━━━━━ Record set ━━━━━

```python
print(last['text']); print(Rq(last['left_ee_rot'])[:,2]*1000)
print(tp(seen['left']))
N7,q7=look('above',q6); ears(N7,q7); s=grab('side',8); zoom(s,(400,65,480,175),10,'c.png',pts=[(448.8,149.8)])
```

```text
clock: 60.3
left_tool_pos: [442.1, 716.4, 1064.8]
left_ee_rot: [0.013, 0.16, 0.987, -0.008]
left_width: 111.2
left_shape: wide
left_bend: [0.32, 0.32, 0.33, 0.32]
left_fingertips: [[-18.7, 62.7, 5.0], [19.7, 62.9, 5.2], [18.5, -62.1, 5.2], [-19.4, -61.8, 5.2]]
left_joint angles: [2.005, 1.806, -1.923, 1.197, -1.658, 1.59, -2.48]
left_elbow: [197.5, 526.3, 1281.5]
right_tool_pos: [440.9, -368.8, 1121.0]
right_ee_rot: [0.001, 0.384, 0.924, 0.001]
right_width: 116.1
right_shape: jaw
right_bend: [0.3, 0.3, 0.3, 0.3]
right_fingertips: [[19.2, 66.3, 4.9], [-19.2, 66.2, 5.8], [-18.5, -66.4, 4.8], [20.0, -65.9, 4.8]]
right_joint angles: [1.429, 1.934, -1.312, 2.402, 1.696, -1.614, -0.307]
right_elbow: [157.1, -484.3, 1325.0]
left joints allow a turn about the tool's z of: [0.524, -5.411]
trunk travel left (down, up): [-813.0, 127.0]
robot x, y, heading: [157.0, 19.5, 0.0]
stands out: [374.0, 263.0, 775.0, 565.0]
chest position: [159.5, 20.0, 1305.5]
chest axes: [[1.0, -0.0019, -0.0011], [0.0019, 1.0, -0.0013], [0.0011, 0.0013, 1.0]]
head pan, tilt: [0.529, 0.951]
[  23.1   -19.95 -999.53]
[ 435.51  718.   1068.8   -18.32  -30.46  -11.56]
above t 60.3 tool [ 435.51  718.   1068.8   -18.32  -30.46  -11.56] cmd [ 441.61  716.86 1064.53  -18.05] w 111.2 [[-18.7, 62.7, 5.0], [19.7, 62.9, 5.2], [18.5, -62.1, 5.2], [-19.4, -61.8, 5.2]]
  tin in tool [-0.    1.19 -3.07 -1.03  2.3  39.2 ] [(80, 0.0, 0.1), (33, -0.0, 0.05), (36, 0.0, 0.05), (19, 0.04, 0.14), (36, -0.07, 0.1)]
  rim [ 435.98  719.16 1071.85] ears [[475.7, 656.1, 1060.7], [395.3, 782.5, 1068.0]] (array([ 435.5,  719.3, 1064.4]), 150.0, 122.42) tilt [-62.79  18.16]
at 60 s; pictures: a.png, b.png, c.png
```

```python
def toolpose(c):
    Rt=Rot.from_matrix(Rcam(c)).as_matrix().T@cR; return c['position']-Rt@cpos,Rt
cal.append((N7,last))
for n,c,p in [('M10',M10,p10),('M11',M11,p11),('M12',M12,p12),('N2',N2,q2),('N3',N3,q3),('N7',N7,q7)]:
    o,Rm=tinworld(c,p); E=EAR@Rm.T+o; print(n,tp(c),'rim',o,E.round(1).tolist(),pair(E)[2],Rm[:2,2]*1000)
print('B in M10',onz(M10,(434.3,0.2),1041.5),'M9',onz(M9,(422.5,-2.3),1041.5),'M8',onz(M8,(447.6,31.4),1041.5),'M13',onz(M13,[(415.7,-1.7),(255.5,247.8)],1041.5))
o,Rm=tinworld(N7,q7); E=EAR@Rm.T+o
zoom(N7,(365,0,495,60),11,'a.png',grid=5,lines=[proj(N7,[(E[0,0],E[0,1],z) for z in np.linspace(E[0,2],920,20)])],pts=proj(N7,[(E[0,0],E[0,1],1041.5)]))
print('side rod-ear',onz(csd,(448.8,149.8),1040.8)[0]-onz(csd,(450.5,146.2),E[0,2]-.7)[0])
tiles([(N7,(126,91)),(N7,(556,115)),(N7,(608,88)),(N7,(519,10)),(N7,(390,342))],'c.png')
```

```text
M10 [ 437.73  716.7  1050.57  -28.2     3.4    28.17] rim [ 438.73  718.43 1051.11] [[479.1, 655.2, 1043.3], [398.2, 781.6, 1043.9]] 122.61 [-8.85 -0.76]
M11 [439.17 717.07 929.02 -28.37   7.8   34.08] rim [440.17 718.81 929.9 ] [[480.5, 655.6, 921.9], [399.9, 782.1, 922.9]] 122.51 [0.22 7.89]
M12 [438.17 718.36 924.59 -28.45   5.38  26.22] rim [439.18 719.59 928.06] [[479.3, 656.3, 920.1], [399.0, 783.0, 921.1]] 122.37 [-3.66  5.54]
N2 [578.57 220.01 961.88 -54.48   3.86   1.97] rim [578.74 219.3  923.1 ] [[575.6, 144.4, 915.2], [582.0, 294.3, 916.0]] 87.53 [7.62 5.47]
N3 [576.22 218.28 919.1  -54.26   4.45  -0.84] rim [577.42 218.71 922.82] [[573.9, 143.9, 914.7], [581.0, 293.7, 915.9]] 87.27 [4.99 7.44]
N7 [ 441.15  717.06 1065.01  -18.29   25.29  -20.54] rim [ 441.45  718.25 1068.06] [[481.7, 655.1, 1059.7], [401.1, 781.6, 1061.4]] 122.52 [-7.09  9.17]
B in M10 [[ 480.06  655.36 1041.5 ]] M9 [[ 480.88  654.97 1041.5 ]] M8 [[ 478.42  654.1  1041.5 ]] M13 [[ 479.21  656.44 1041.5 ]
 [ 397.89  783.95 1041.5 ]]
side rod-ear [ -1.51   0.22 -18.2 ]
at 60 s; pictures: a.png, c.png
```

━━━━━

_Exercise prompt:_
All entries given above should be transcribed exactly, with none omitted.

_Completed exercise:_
```python
print(last['text']); print(Rq(last['left_ee_rot'])[:,2]*1000)
print(tp(seen['left']))
N7,q7=look('above',q6); ears(N7,q7); s=grab('side',8); zoom(s,(400,65,480,175),10,'c.png',pts=[(448.8,149.8)])
```

```text
clock: 60.3
left_tool_pos: [442.1, 716.4, 1064.8]
left_ee_rot: [0.013, 0.16, 0.987, -0.008]
left_width: 111.2
left_shape: wide
left_bend: [0.32, 0.32, 0.33, 0.32]
left_fingertips: [[-18.7, 62.7, 5.0], [19.7, 62.9, 5.2], [18.5, -62.1, 5.2], [-19.4, -61.8, 5.2]]
left_joint angles: [2.005, 1.806, -1.923, 1.197, -1.658, 1.59, -2.48]
left_elbow: [197.5, 526.3, 1281.5]
right_tool_pos: [440.9, -368.8, 1121.0]
right_ee_rot: [0.001, 0.384, 0.924, 0.001]
right_width: 116.1
right_shape: jaw
right_bend: [0.3, 0.3, 0.3, 0.3]
right_fingertips: [[19.2, 66.3, 4.9], [-19.2, 66.2, 5.8], [-18.5, -66.4, 4.8], [20.0, -65.9, 4.8]]
right_joint angles: [1.429, 1.934, -1.312, 2.402, 1.696, -1.614, -0.307]
right_elbow: [157.1, -484.3, 1325.0]
left joints allow a turn about the tool's z of: [0.524, -5.411]
trunk travel left (down, up): [-813.0, 127.0]
robot x, y, heading: [157.0, 19.5, 0.0]
stands out: [374.0, 263.0, 775.0, 565.0]
chest position: [159.5, 20.0, 1305.5]
chest axes: [[1.0, -0.0019, -0.0011], [0.0019, 1.0, -0.0013], [0.0011, 0.0013, 1.0]]
head pan, tilt: [0.529, 0.951]
[  23.1   -19.95 -999.53]
[ 435.51  718.   1068.8   -18.32  -30.46  -11.56]
above t 60.3 tool [ 435.51  718.   1068.8   -18.32  -30.46  -11.56] cmd [ 441.61  716.86 1064.53  -18.05] w 111.2 [[-18.7, 62.7, 5.0], [19.7, 62.9, 5.2], [18.5, -62.1, 5.2], [-19.4, -61.8, 5.2]]
  tin in tool [-0.    1.19 -3.07 -1.03  2.3  39.2 ] [(80, 0.0, 0.1), (33, -0.0, 0.05), (36, 0.0, 0.05), (19, 0.04, 0.14), (36, -0.07, 0.1)]
  rim [ 435.98  719.16 1071.85] ears [[475.7, 656.1, 1060.7], [395.3, 782.5, 1068.0]] (array([ 435.5,  719.3, 1064.4]), 150.0, 122.42) tilt [-62.79  18.16]
at 60 s; pictures: a.png, b.png, c.png
```

```python
def toolpose(c):
    Rt=Rot.from_matrix(Rcam(c)).as_matrix().T@cR; return c['position']-Rt@cpos,Rt
cal.append((N7,last))
for n,c,p in [('M10',M10,p10),('M11',M11,p11),('M12',M12,p12),('N2',N2,q2),('N3',N3,q3),('N7',N7,q7)]:
    o,Rm=tinworld(c,p); E=EAR@Rm.T+o; print(n,tp(c),'rim',o,E.round(1).tolist(),pair(E)[2],Rm[:2,2]*1000)
print('B in M10',onz(M10,(434.3,0.2),1041.5),'M9',onz(M9,(422.5,-2.3),1041.5),'M8',onz(M8,(447.6,31.4),1041.5),'M13',onz(M13,[(415.7,-1.7),(255.5,247.8)],1041.5))
o,Rm=tinworld(N7,q7); E=EAR@Rm.T+o
zoom(N7,(365,0,495,60),11,'a.png',grid=5,lines=[proj(N7,[(E[0,0],E[0,1],z) for z in np.linspace(E[0,2],920,20)])],pts=proj(N7,[(E[0,0],E[0,1],1041.5)]))
print('side rod-ear',onz(csd,(448.8,149.8),1040.8)[0]-onz(csd,(450.5,146.2),E[0,2]-.7)[0])
tiles([(N7,(126,91)),(N7,(556,115)),(N7,(608,88)),(N7,(519,10)),(N7,(390,342))],'c.png')
```

```text
M10 [ 437.73  716.7  1050.57  -28.2     3.4    28.17] rim [ 438.73  718.43 1051.11] [[479.1, 655.2, 1043.3], [398.2, 781.6, 1043.9]] 122.61 [-8.85 -0.76]
M11 [439.17 717.07 929.02 -28.37   7.8   34.08] rim [440.17 718.81 929.9 ] [[480.5, 655.6, 921.9], [399.9, 782.1, 922.9]] 122.51 [0.22 7.89]
M12 [438.17 718.36 924.59 -28.45   5.38  26.22] rim [439.18 719.59 928.06] [[479.3, 656.3, 920.1], [399.0, 783.0, 921.1]] 122.37 [-3.66  5.54]
N2 [578.57 220.01 961.88 -54.48   3.86   1.97] rim [578.74 219.3  923.1 ] [[575.6, 144.4, 915.2], [582.0, 294.3, 916.0]] 87.53 [7.62 5.47]
N3 [576.22 218.28 919.1  -54.26   4.45  -0.84] rim [577.42 218.71 922.82] [[573.9, 143.9, 914.7], [581.0, 293.7, 915.9]] 87.27 [4.99 7.44]
N7 [ 441.15  717.06 1065.01  -18.29   25.29  -20.54] rim [ 441.45  718.25 1068.06] [[481.7, 655.1, 1059.7], [401.1, 781.6, 1061.4]] 122.52 [-7.09  9.17]
B in M10 [[ 480.06  655.36 1041.5 ]] M9 [[ 480.88  654.97 1041.5 ]] M8 [[ 478.42  654.1  1041.5 ]] M13 [[ 479.21  656.44 1041.5 ]
 [ 397.89  783.95 1041.5 ]]
side rod-ear [ -1.51   0.22 -18.2 ]
at 60 s; pictures: a.png, c.png
```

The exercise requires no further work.